The quest to “knowing thyself” is distorted, not enhanced, when we let the fitness trackers and food calorie apps take over. Take the MyFitnessPal app, which scans and tracks calories. Here’s the conundrum: Our bodies do not interpret all calories to be created equal, just like legislators in Indiana don’t believe their residents are created equal, but that’s another story. Point being, tracking the calories is not going to make you any healthier because the body metabolizes calories from say, one gram of sugar, differently than it does from, say, one gram of fat. Yet, our American culture wants to simplify this concept.

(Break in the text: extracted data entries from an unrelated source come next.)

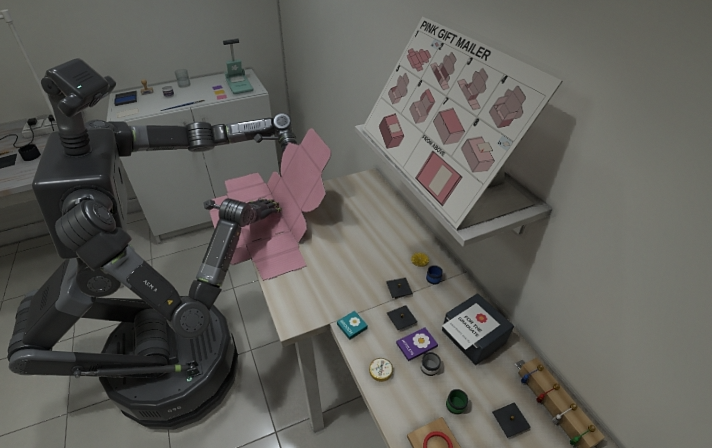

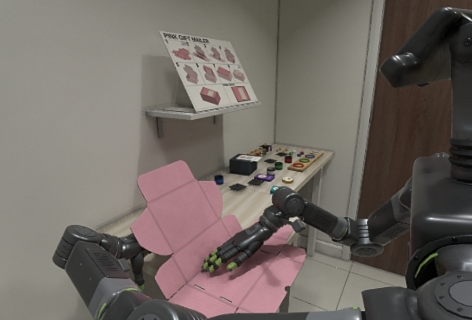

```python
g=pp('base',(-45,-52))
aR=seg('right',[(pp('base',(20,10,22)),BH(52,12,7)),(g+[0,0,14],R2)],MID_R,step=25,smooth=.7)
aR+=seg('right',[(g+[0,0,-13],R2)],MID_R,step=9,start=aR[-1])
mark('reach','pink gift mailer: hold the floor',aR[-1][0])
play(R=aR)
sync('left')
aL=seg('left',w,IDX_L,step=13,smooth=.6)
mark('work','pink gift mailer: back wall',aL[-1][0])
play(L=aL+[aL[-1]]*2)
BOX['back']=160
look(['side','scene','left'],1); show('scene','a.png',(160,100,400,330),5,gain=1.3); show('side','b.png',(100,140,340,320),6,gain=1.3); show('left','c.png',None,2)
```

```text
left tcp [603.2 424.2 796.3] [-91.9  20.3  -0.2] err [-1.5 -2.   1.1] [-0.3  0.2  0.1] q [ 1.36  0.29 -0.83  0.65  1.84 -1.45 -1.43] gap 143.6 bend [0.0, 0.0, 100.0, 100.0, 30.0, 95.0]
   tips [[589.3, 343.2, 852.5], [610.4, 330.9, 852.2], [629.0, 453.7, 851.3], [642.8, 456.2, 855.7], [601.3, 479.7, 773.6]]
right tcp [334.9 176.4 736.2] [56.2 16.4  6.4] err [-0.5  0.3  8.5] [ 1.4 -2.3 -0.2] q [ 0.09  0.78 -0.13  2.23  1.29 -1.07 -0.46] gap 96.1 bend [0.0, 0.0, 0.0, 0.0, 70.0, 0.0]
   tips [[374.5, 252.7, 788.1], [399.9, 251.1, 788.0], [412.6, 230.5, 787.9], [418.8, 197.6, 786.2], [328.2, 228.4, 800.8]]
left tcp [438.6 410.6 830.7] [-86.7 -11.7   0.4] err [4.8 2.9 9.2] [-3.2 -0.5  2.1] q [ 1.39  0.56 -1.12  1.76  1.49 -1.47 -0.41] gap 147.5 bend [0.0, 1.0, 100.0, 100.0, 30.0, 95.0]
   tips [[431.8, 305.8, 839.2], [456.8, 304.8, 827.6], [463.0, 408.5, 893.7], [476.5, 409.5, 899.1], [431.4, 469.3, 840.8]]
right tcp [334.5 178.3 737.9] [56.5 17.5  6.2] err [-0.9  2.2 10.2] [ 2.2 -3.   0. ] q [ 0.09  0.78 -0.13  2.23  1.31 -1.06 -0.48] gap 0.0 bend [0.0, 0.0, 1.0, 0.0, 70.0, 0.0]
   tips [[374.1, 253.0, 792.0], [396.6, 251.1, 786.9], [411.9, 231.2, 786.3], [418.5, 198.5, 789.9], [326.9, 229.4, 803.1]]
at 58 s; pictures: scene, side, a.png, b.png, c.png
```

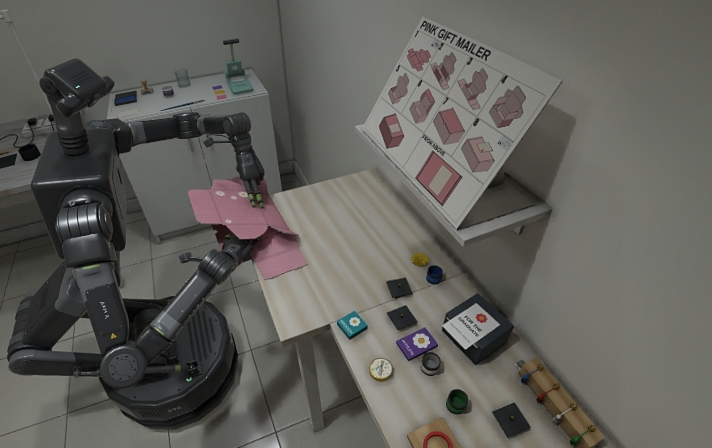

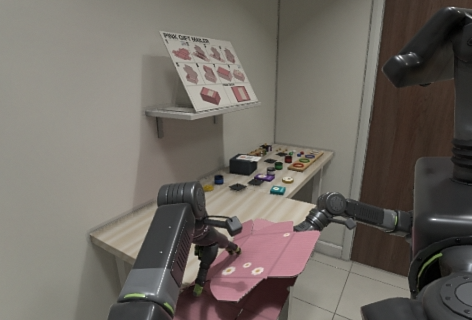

I recommend using the time spent logging your calories by reading Salt, Sugar, Fat by Michael Moss and learning about the plotting of the food industry instead of pretending to be a nutritionist. Better yet, use the time you spend scanning your food by watching this violent salad video and getting inspired.
I have not bought a fitness tracker to be an iconoclast. Honestly, I hear the Jawbones get smelly, break after six months, and I don’t believe the metrics will make me any healthier. The snap bracelet fad of the ‘90s is also the extent of my career wearing plastic or nickel so that I can avoid getting the cancer as long as possible. I also don’t need a device informing me of my restless nights of sleep. I can infer that by my baggy eyes in the morning. In a way, using a fitness tracker is like going to the revered and intimate Lambeau Field and being glued to the pixels of the Jumbotron instead of watching the beauty of an Aaron Rodger’s touchdown-throw from afar. The technology is eschewing the overall experience.

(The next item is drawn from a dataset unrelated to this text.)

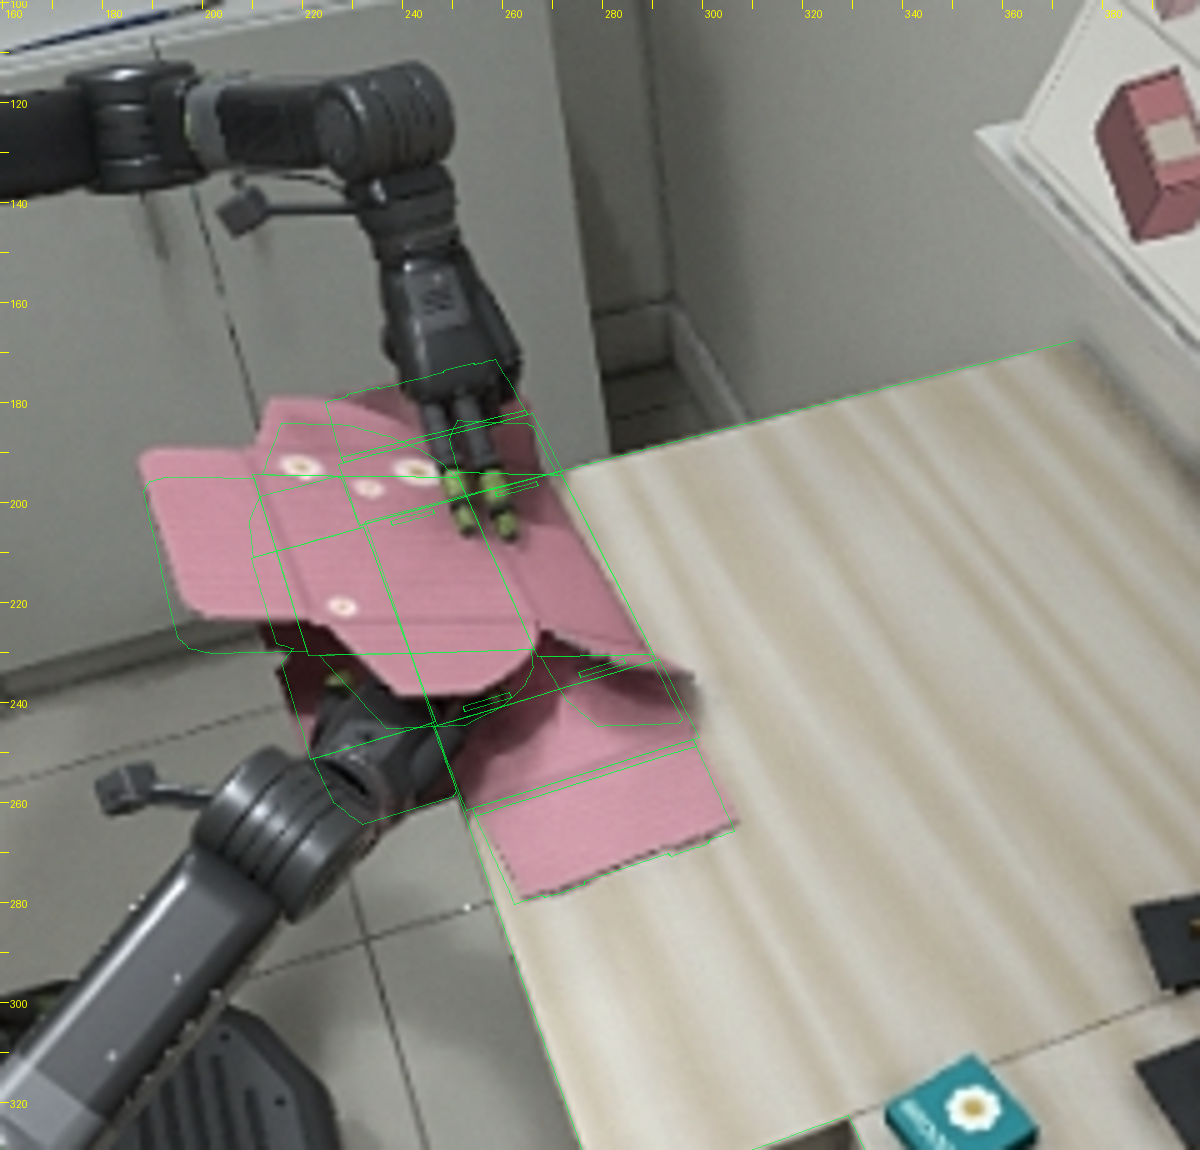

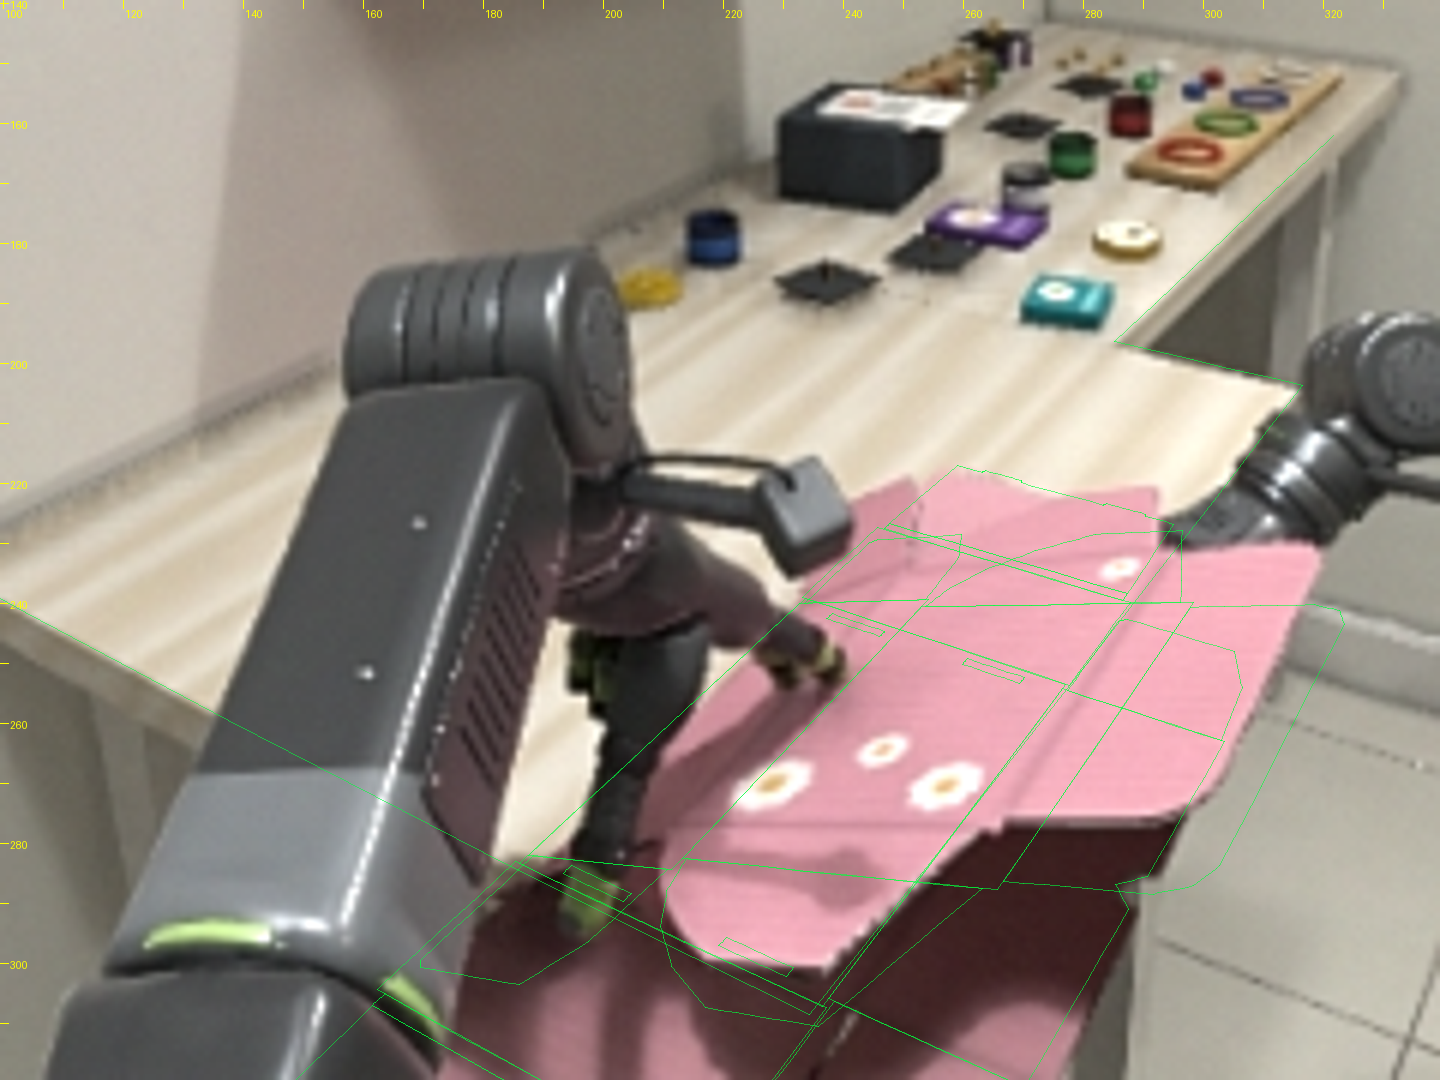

The battle between listening to your own body’s needs versus letting technology tell you what your body needs has begun. Call me a Luddite, but I side with your inner voice. When was the last time you wrote in a journal—dear diary—how you felt physically (energy levels), what you ate and your mood two-three hours later; or what you did for exercise (walking included) and used complete sentences? It sounds cheesy, but I’m serious. You owe it to yourself. Tracking calories from your Reese’s Peanut Butter Cup addiction in a food app is not going to solve your problems. Reflecting on how groggy you felt after eating the sugar bomb will.

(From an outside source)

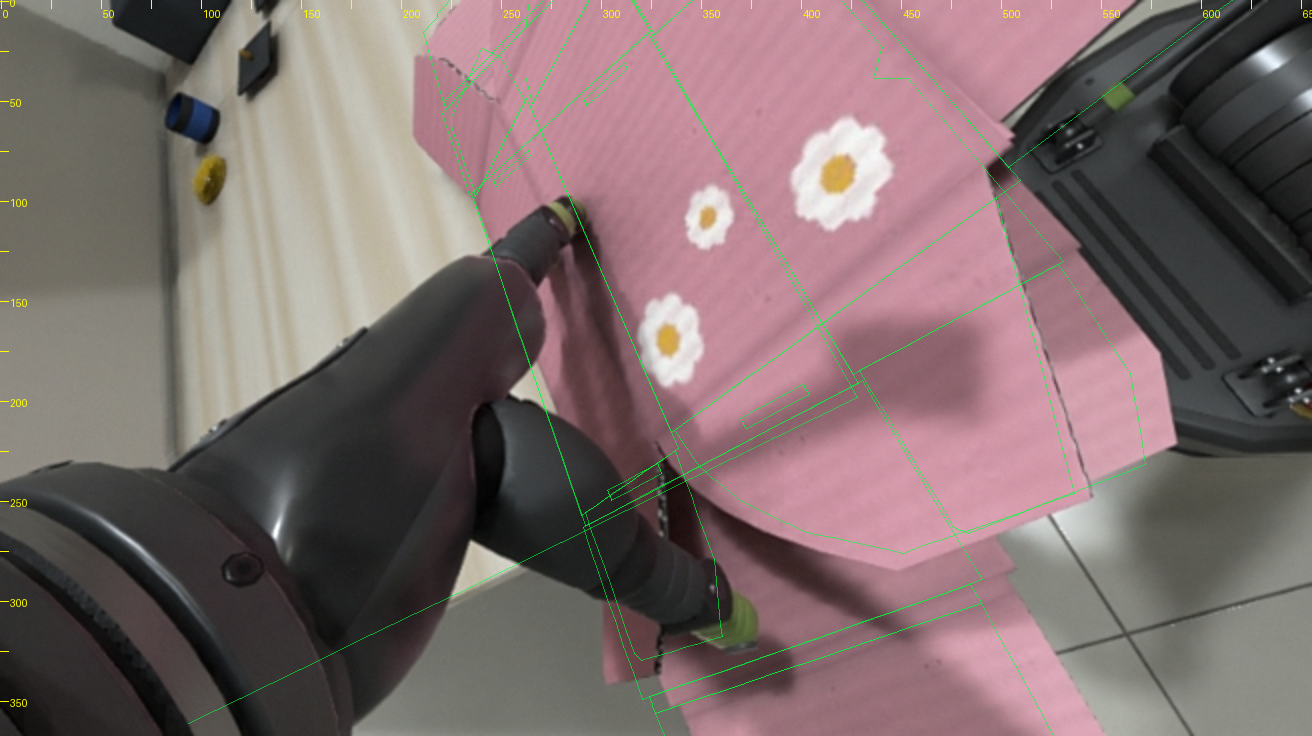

Alas, a beacon of hope shines through with the Apple watch. Reason being, the Apple watch reportedly blends the quality of the movement (heart-rate?) paired with personalized reminders based on the S.M.A.R.T method. You set the parameters. The watch also relies on a larger variety of metrics and these data points could cultivate a better mind-to-body connection. Only time will tell, I’m still doubtful, but as my favorite Styx song suggests, “The problem’s plain to see: too much technology. Machines to save our lives. Machines dehumanize.”
We should be pursuing fitness activities not for the sake of pleasing the fitness app and hitting the numbers (nor to share the length of our run in Central Park) but because exercise makes us feel better, look better, and be better.
Put another way, occasionally cover the treadmill screen with your towel at the gym and listen to your body, not your app.